# Decreasing Sequence of Open Sets in Tychonoff Pseudocompact Spaces has Nonempty Intersection of Closures

Let $$(U_n)$$ be a decreasing sequence of non-empty open sets in a Tychonoff pseudocompact space $$X$$. Then, show that $$\cap \overline U_n \neq \phi$$

This was part of a problem in Willard. I was able to do the rest of the parts, but this one has still eluded me. Any help would be appreciated!

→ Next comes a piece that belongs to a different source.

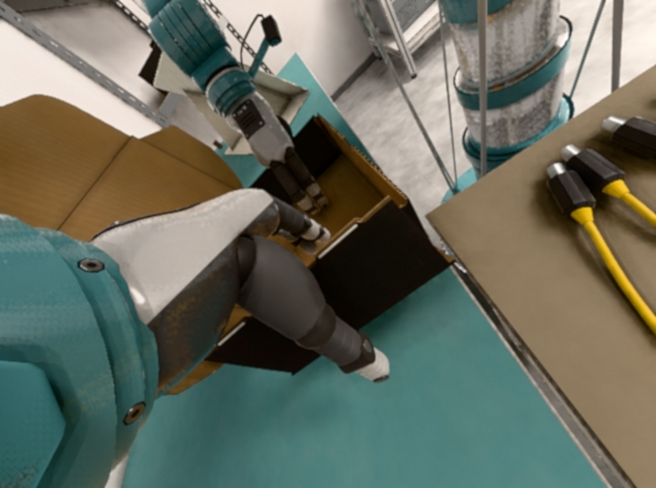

• Have you proved that (a) and (c) are equivalent? Jul 28 '20 at 17:55

$$\newcommand{\cl}{\operatorname{cl}}$$From what you said, I’m assuming that you’ve proved the equivalence of $$2$$(a) and $$2$$(c) in Exercise $$17$$J.

For $$n\in\Bbb N$$ let $$V_n=X\setminus\cl U_n$$, and let $$\mathscr{V}=\{V_n:n\in\Bbb N\}$$. If $$\bigcap_n\cl U_n=\varnothing$$, then $$\mathscr{V}$$ is an open cover of $$X$$, so there is a finite $$\mathscr{V}_0\subseteq\mathscr{V}$$ such that $$\bigcup\{\cl V_n:V_n\in\mathscr{V}_0\}=X$$. Moreover, since the sets $$U_n$$ are decreasing, the sets $$V_n$$ are increasing, so in fact there is an $$n\in\Bbb N$$ such that $$\cl V_n=X$$. But then $$U_n\subseteq X\setminus\cl V_n=\varnothing$$, which is impossible.

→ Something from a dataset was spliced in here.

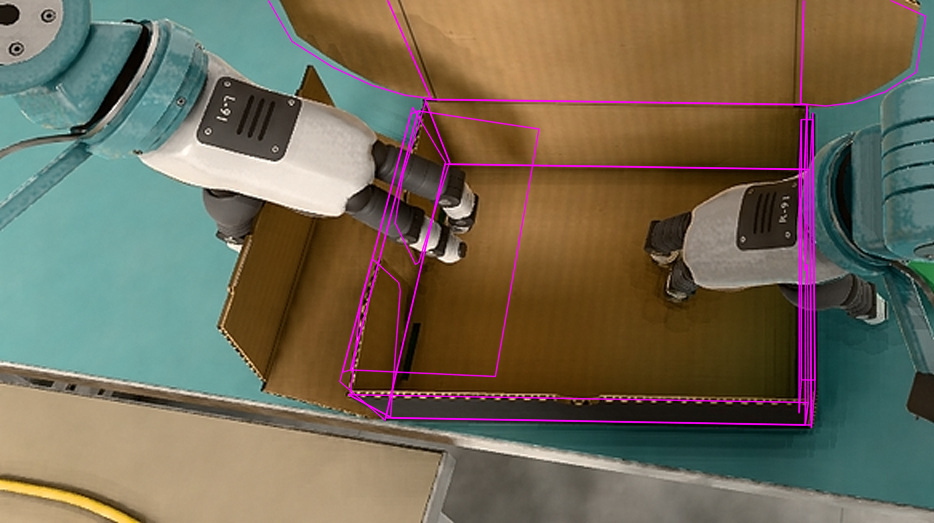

Added: Here’s one way to prove (b) directly from (a), which will let you complete your circle of implications. If there is an $$n_0\in\Bbb N$$ such that $$U_n=U_{n_0}$$ for all $$n\ge n_0$$, then clearly $$\bigcap_n\cl U_n\ne\varnothing$$, so we may as well assume that $$U_n\supsetneqq U_{n+1}$$ for each $$n\in\Bbb N$$, so that for each $$n\in\Bbb N$$ there is an $$x_n\in U_n\setminus U_{n+1}$$. $$X$$ is completely regular, so for each $$n\in\Bbb N$$ there is a continuous $$f_n:X\to[0,n]$$ such that $$f(x_n)=n$$, and $$f_n[X\setminus U_n]=\{0\}$$.

Suppose that for each $$x\in X$$ there are an open set $$V_x$$ and a $$k(x)\in\Bbb N$$ such that $$x\in V_x$$, and $$V_x\cap U_k=\varnothing$$ whenever $$k>k(x)$$. Then we can define a function

$$f:X\to\Bbb R:x\mapsto\sum_{n\in\Bbb N}f_n(x)\;,$$

since $$f_n(x)=0$$ for all $$k\ge k(x)$$. I’ll leave it to you to check that the function $$f$$ is continuous; use the fact that every $$x\in X$$ has an open nbhd $$V_x$$ that intersects only finitely many of the sets $$U_n$$.

This is impossible, since $$X$$ is pseudocompact, and $$f$$ is clearly unbounded. Thus, there must be some $$x\in X$$ such that every open nbhd of $$x$$ intersects infinitely many of the sets $$U_n$$. And since the sets $$U_n$$ are nested, this means that every open nbhd of $$x$$ intersects every $$U_n$$ and hence that $$x\in\cl U_n$$ for each $$n\in\Bbb N$$, so that $$x\in\bigcap_{n\in\Bbb N}\cl U_n$$.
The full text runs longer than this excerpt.